Responding to Controversy, Seattle Worldcon Defends Using ChatGPT to Vet Program Participants

Seattle Worldcon 2025 Chair Kathy Bond today issued a public statement attempting to defend the use of ChatGPT as part of the screening process for program participants. The comments have been highly negative.

…We received more than 1,300 panelist applicants for Seattle Worldcon 2025. Building on the work of previous Worldcons, we chose to vet program participants before inviting them to be on our program. We communicated this intention to applicants in the instructions of our panelist interest form.

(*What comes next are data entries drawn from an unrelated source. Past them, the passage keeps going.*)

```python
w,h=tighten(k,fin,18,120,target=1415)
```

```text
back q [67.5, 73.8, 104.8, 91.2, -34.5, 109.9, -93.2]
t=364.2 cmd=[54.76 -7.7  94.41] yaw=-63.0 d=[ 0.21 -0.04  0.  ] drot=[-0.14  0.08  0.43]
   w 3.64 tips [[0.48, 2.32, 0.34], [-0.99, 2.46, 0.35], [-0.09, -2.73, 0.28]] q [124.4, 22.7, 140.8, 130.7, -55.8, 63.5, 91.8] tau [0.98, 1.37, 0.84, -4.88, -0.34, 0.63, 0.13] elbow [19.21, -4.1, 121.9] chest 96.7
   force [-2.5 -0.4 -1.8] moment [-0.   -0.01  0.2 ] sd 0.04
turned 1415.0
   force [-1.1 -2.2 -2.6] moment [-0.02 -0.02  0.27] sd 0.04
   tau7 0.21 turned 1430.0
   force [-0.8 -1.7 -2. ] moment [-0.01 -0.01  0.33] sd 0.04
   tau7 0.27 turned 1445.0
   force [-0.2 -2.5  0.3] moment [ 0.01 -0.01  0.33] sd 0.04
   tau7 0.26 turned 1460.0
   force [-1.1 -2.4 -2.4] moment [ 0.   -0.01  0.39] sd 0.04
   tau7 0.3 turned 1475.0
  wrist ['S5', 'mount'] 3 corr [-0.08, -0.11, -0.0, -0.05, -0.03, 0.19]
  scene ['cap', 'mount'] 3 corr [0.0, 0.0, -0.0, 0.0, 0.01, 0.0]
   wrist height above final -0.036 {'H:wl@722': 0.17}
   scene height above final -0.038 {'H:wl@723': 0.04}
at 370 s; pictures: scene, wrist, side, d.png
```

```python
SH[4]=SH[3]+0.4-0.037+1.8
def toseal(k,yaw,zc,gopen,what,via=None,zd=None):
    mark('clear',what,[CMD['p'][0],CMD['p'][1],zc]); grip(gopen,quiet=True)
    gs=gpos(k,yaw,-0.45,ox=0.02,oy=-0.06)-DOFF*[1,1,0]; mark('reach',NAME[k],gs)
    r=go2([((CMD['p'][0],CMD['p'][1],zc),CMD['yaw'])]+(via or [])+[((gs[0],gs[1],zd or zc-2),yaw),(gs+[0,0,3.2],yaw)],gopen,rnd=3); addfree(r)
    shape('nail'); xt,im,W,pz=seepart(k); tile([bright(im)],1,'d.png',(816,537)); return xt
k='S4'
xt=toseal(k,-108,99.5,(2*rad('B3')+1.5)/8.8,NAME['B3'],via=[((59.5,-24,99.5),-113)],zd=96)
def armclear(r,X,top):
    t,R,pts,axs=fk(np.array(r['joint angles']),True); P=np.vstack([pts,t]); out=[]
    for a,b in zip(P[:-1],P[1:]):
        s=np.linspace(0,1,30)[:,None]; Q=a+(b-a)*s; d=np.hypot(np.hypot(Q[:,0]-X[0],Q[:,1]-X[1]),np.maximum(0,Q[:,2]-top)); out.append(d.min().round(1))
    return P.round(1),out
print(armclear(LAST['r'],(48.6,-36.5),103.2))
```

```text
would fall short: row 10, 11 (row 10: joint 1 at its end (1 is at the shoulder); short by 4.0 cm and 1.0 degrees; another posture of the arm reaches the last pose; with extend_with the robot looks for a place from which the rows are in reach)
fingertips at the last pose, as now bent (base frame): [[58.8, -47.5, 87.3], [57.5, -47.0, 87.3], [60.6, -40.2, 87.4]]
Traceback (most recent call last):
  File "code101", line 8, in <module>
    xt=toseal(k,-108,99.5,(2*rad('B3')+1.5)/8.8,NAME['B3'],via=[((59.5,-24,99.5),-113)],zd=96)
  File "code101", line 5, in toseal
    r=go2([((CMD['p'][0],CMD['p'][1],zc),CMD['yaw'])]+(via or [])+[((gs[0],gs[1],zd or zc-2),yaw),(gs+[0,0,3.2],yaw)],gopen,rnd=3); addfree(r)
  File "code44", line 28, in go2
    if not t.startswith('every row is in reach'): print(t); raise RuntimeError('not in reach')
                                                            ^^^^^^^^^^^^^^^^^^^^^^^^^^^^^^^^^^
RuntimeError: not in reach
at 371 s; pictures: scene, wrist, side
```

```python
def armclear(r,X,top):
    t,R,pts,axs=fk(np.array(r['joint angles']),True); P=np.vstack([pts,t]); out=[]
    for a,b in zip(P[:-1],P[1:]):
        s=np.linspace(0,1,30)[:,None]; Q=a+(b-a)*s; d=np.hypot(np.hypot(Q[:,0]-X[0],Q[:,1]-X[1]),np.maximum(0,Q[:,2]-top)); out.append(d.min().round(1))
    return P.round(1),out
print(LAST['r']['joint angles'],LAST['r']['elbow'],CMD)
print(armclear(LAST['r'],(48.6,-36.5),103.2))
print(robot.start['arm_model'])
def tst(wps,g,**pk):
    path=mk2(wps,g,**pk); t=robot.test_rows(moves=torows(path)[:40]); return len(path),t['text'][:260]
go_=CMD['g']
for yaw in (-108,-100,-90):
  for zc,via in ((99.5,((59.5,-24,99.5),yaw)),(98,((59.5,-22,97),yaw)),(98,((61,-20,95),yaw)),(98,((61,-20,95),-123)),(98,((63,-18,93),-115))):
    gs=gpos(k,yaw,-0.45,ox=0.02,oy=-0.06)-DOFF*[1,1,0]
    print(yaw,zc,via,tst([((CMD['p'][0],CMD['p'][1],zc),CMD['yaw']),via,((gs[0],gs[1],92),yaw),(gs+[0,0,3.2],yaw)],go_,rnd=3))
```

In order to enhance our process for vetting, volunteer staff also chose to test a process utilizing a script that used ChatGPT. The sole purpose of using this LLM was to automate and aggregate the usual online searches for participant vetting, which can take up to 10–30 minutes per applicant as you enter a person’s name, plus the search terms one by one. Using this script drastically shortened the search process by finding and aggregating sources to review.

Specifically, we created a query, including a requirement to provide sources, and entered no information about the applicant into the script except for their name. As generative AI can be unreliable, we built in an additional step for human review of all results with additional searches done by a human as necessary. An expert in LLMs who has been working in the field since the 1990s reviewed our process and found that privacy was protected and respected, but cautioned that, as we knew, the process might return false results.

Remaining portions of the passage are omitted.